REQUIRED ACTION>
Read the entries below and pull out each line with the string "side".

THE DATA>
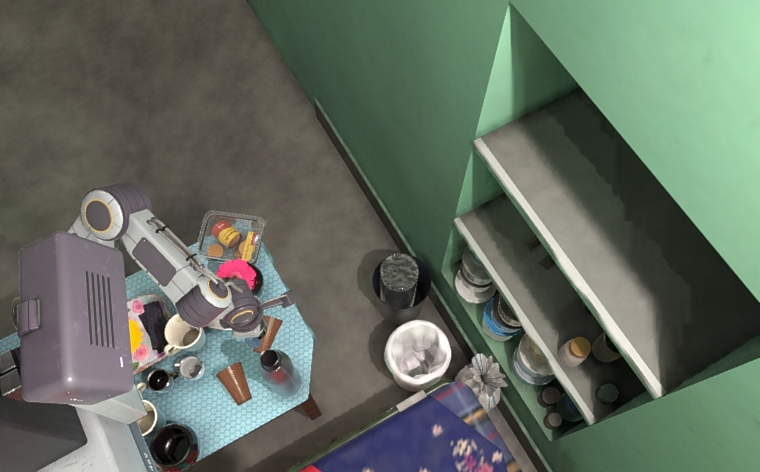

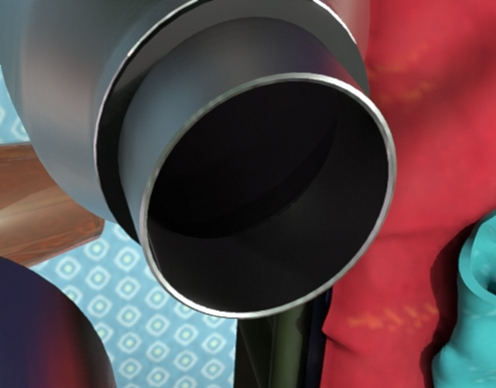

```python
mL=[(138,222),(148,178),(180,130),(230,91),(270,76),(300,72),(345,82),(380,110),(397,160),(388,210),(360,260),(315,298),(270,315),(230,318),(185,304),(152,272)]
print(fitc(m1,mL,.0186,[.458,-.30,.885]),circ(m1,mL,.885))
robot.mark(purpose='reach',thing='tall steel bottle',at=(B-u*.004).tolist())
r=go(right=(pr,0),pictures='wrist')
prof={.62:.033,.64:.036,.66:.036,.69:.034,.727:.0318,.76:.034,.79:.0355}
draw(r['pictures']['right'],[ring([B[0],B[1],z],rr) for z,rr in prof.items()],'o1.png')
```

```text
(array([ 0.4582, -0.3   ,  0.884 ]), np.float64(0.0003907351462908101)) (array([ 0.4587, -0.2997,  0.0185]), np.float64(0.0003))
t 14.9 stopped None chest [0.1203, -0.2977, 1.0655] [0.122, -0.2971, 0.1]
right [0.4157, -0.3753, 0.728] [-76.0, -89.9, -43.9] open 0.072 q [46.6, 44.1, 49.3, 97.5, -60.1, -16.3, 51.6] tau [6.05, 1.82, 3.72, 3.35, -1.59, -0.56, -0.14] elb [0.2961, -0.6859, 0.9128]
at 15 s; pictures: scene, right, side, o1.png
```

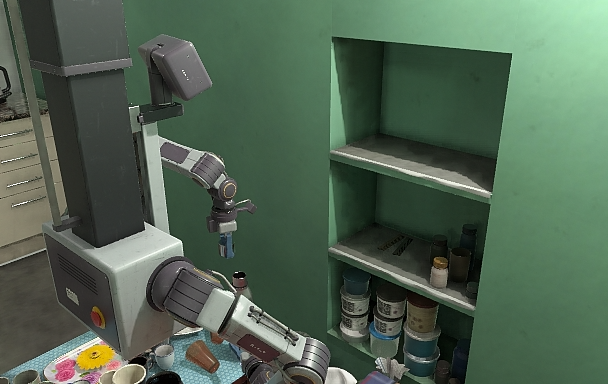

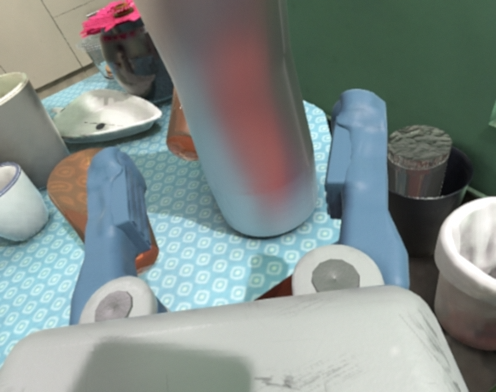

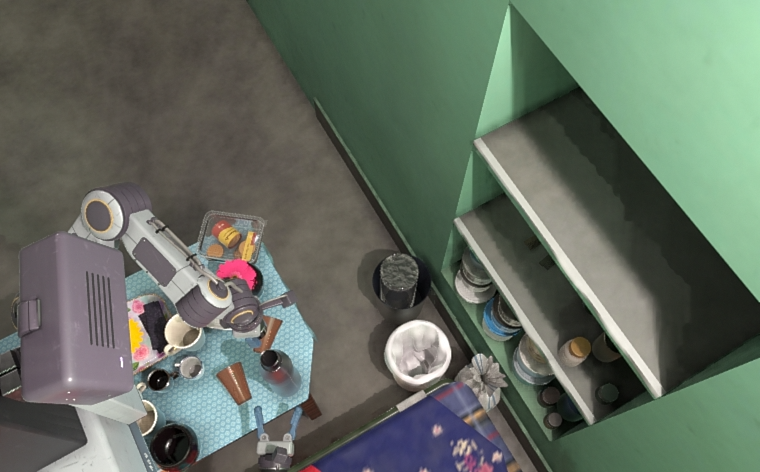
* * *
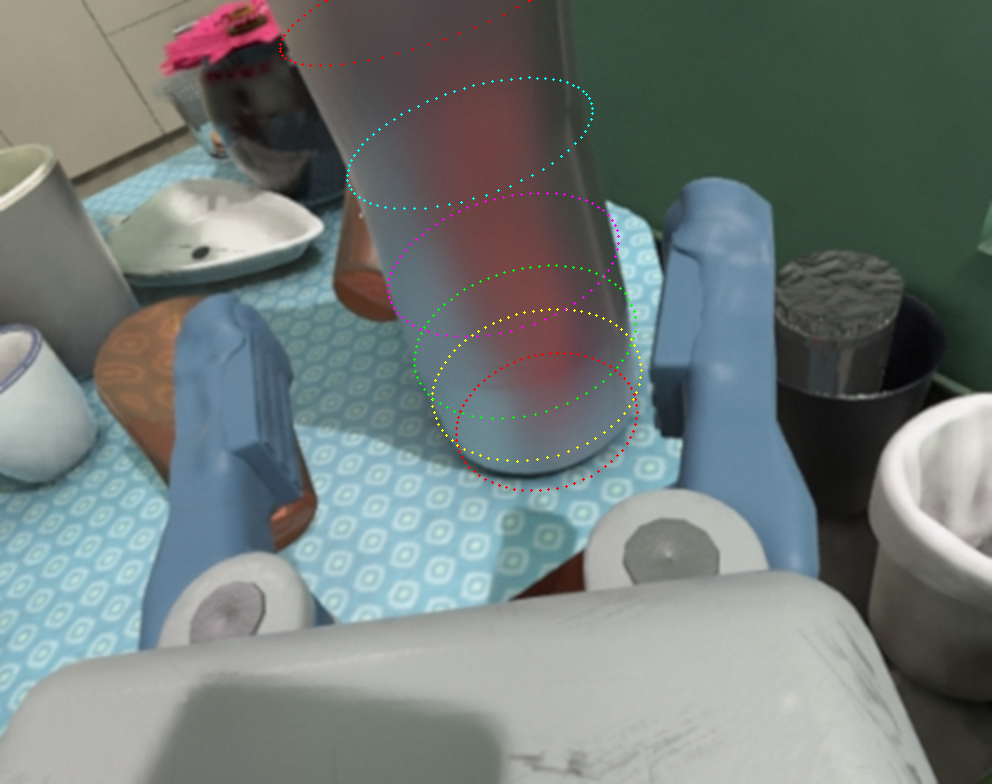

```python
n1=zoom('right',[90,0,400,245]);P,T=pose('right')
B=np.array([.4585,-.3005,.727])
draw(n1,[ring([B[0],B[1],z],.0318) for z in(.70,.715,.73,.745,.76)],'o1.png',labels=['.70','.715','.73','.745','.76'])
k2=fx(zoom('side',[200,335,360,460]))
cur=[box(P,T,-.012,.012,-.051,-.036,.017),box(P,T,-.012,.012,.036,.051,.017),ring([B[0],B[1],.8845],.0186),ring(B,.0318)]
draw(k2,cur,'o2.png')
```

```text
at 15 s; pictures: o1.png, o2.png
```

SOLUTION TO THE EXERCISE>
at 15 s; pictures: scene, right, side, o1.png
k2=fx(zoom('side',[200,335,360,460]))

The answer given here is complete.